Poclain produced excavators, and was a leader on the French and world market thanks to a revolutionary hydraulic motor. The Batailles were forced to sell the company to Case in 1974, an American company, which then took over completely in 1987, leaving them (the Batailles) only the hydraulics division, which is still trading today.

Poclain makes radial piston hydraulic motors, which are mostly used in industrial and off highway vehicles.

==History==
The company started in the excavator business in 1948 in France, when they built a loader unit on a Dodge 4x4 chassis, followed by a hydraulic excavator, the TU, in 1951. This was built on a two-wheeled trailer and powered from the towing tractor. Over 1000 were sold before a new design was introduced in 1956, the TO. By 1961 they had sold over 400 units, and moved into the German market, the TY and TYA being introduced that year. The German firm O&K also introduced the RH5, their first hydraulic machine, in 1961.

The TY45, a revolutionary design, was also introduced in 1961. This machine featured a full 360 deg rotating excavator on a three-wheeled tricycle undercarriage. Over the next 21 years of production 30,000 were built.

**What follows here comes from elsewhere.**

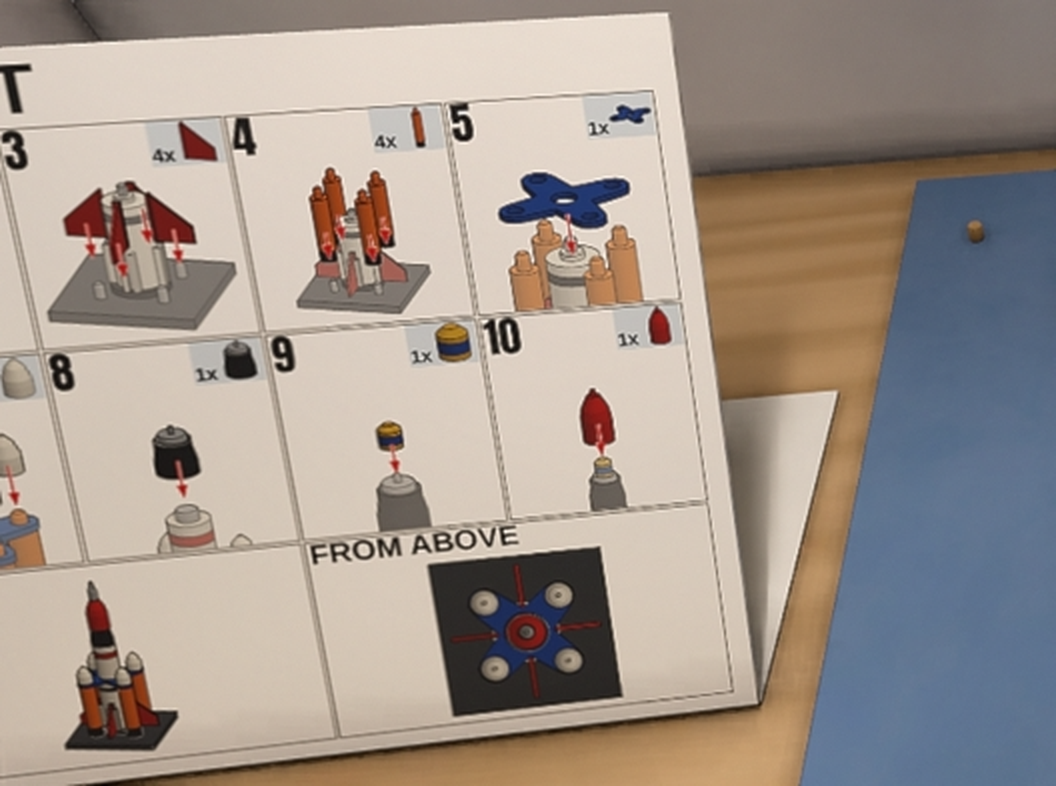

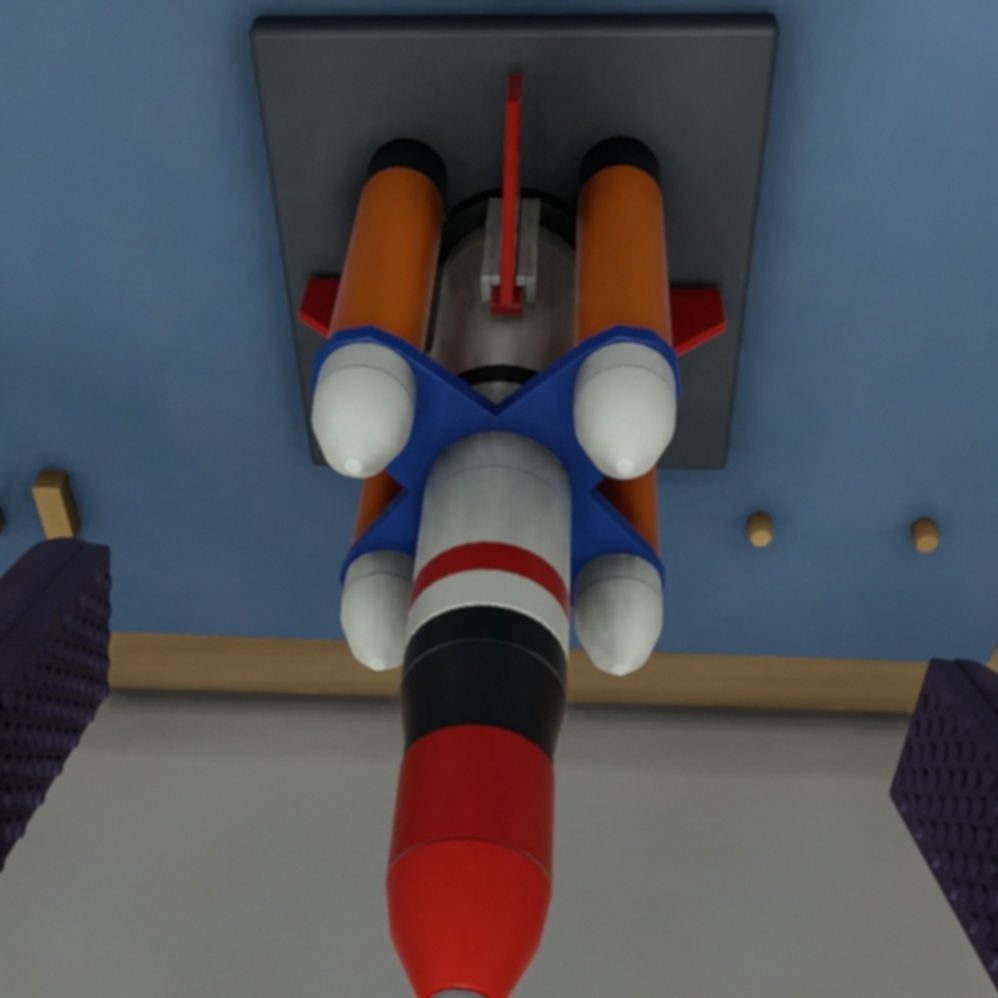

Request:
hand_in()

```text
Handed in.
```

Company president Pierre Bataille led an early diversification with a move into mobile cranes with the creation of PPM in 1965, and later into hydraulic components. Diversification also led to international marketing agreements; with Poclain machines were being manufactured in Argentina, Czechoslovakia, India, Japan, and Korea. At this time, manufacturing subsidiaries were also set up in Brazil and Mexico.

In 1975 an agreement between Poclain and Volvo initiated production in France and Germany while Volvo would distribute Poclain products in Scandinavia and Austria.

In the 1970s they expanded rapidly, taking over various supplier companies to gain control of supply, but a recession obliged them to sell 40% to Case of America in 1977 who were looking to expand their construction equipment division (CE). Case assumed responsibility for distribution of Poclain products in the USA and Canada. In 1980 production of Poclain machines began in America. By 1987 Case had 98.7% control, leaving the family with the hydraulics company.